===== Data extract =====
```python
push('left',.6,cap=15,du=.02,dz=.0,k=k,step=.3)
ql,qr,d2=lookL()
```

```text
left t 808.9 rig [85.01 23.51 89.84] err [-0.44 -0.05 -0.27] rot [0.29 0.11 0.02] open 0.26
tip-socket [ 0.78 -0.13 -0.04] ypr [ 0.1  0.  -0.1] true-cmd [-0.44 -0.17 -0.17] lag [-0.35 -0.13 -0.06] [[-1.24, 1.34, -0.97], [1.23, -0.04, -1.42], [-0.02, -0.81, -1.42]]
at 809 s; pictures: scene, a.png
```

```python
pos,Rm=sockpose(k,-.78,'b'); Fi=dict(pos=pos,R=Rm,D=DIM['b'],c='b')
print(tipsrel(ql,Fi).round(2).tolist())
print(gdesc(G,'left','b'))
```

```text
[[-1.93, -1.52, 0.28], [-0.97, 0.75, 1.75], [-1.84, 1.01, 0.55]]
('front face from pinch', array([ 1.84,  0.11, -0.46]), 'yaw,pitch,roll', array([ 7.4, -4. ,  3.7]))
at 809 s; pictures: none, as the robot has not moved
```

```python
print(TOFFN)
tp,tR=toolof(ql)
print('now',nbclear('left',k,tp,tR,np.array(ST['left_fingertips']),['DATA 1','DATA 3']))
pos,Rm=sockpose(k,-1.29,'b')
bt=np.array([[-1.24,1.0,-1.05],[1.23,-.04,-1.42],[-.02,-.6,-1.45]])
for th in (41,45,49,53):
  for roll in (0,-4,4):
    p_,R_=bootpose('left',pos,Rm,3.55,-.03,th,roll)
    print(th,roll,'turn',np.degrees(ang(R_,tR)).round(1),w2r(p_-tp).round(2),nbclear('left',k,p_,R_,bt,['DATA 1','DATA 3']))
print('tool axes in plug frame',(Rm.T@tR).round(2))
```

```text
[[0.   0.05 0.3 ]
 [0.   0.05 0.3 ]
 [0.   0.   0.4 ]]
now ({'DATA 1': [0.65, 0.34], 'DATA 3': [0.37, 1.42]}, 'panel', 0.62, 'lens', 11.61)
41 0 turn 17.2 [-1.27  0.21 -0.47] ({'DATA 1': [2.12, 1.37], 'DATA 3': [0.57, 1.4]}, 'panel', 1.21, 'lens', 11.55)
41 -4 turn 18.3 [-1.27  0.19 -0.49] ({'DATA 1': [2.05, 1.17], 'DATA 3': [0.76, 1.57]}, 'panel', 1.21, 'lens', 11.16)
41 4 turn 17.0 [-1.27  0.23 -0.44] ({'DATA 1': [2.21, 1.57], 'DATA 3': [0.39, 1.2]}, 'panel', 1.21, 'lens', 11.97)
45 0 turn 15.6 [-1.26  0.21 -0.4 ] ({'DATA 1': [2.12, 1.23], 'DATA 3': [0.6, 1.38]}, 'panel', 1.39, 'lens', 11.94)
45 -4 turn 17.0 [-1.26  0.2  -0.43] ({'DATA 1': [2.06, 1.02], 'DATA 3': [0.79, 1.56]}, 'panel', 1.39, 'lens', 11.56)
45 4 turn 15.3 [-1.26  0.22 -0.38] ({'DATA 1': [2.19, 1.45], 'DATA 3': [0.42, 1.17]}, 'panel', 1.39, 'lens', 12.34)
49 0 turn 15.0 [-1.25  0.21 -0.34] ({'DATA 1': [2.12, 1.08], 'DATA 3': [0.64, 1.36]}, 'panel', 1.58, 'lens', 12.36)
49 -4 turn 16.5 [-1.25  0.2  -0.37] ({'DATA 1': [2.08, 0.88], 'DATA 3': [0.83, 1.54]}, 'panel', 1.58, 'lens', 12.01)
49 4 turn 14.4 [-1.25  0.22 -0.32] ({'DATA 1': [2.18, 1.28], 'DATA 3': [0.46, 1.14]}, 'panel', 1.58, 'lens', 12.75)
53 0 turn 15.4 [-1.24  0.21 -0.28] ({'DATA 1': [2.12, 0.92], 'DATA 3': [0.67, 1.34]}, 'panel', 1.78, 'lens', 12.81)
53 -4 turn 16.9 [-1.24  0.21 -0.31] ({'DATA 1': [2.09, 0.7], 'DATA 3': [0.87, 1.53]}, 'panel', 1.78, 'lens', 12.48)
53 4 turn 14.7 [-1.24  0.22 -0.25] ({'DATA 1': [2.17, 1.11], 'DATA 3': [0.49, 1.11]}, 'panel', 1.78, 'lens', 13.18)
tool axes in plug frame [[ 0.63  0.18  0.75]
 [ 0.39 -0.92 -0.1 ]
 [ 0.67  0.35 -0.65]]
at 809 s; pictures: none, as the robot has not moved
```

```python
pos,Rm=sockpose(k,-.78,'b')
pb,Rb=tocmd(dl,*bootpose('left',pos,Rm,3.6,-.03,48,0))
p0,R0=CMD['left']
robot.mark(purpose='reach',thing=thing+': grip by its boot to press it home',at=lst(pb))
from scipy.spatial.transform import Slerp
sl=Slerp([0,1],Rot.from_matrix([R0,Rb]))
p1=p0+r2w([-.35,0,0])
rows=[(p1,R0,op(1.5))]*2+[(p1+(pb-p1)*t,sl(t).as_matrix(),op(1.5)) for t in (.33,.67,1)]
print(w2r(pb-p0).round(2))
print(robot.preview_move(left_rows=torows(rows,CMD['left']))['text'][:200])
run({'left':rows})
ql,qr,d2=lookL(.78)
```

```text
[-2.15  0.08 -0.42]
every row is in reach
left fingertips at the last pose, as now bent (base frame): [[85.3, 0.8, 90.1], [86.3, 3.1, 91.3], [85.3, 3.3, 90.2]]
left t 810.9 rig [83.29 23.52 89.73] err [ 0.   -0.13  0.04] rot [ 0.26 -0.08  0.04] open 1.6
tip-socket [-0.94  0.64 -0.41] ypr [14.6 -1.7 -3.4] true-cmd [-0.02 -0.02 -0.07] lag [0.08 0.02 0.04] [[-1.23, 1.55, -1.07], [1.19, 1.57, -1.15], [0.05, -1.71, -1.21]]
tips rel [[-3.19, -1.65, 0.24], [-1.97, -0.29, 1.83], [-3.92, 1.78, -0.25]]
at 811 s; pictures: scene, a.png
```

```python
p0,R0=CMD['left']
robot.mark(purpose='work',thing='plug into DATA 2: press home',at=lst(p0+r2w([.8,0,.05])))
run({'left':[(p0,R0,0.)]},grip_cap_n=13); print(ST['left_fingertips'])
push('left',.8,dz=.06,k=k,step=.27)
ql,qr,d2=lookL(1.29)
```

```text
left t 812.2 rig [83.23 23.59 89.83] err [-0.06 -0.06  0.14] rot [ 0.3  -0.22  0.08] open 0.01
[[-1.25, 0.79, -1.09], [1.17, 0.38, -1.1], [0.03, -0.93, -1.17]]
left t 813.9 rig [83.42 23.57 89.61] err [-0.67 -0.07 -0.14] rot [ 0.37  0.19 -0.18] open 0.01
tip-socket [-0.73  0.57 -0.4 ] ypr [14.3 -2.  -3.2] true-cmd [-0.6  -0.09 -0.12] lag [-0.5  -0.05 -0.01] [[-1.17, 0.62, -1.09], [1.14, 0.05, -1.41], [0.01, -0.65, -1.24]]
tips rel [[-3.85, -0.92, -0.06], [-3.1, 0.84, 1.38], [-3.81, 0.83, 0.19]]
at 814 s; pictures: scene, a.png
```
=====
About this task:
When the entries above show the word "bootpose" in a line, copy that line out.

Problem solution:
    p_,R_=bootpose('left',pos,Rm,3.55,-.03,th,roll)
pb,Rb=tocmd(dl,*bootpose('left',pos,Rm,3.6,-.03,48,0))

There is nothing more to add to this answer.